EVA constantly works to ensure that young people gain the skills they need for advocacy and that policy-makers support policies and programmes that promote adolescents’ health and well-being. Our strategies are simple; to influence policies, we map out relevant stakeholders and engage them in face-to-face discussions and online campaigns on the need to support policy change that promotes adolescents’ health and well-being. We share evidence through our personal experiences and that of other young people we work with at community level.
We aim to change the perception and narrative of policy/lawmakers by convincing them of the vital importance of empowering adolescents and young people with good quality, youth-friendly sexual and reproductive health information and services. We also make recommendations for policy changes at state and national levels that would improve the quality of life of adolescents and young people in Nigeria.
A major challenge in our work is generally a closed-minded approach to addressing the lack of prioritization of the health rights of adolescents and young people. Also, very few young people in Nigeria are aware of their health rights and how they can use advocacy to strengthen government accountability for their health and well-being. That is why it is important to me that more young people become aware of their rights and have the tools to join in advocating for the changes we want.
Through the dissemination of the toolkit to young people, we see how it can help to bridge an important knowledge gap. The vibrancy of the adolescents and young people we have engaged and their willingness to participate in this intervention has been inspiring as they show great promise towards being advocates. Caroline Ndabula, a participant at one of our dissemination activities stated, “It is important that young people’s SRHR is given precedence at the national level. With this training, I have learnt what advocacy is and will use the opportunity to push for the rights of young people”.

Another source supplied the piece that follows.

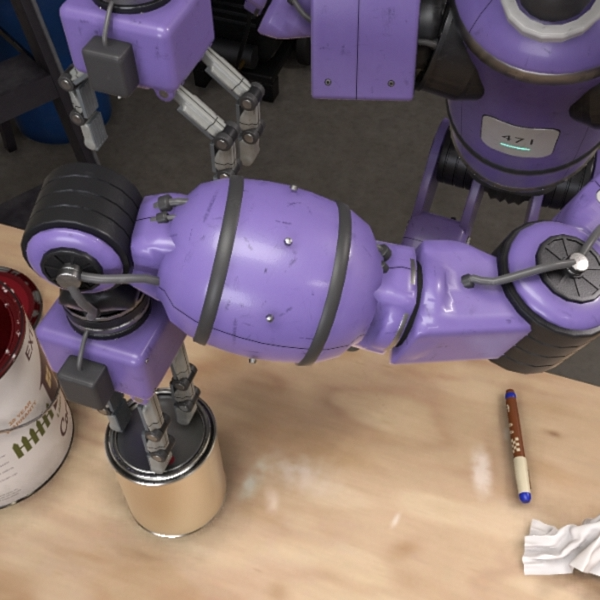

Participants at a PMNCH advocacy training session
Young people are also realizing that they should be involved in the decision-making processes that affect their health and well-being. Edino Love said after one of toolkit dissemination sessions, “policies are often made without young people in mind. This training has exposed me to understand advocacy and be inclusive in advocating for my rights as a young person”.
I believe we are building a movement of young people who will advocate for the desired changes that will result in the government prioritizing the health rights of all adolescents and young people in the country. Influencing change in my community has inspired me and I desire that Nigeria becomes a country where every young person reaches their full potential without being denied access to comprehensive SRHR.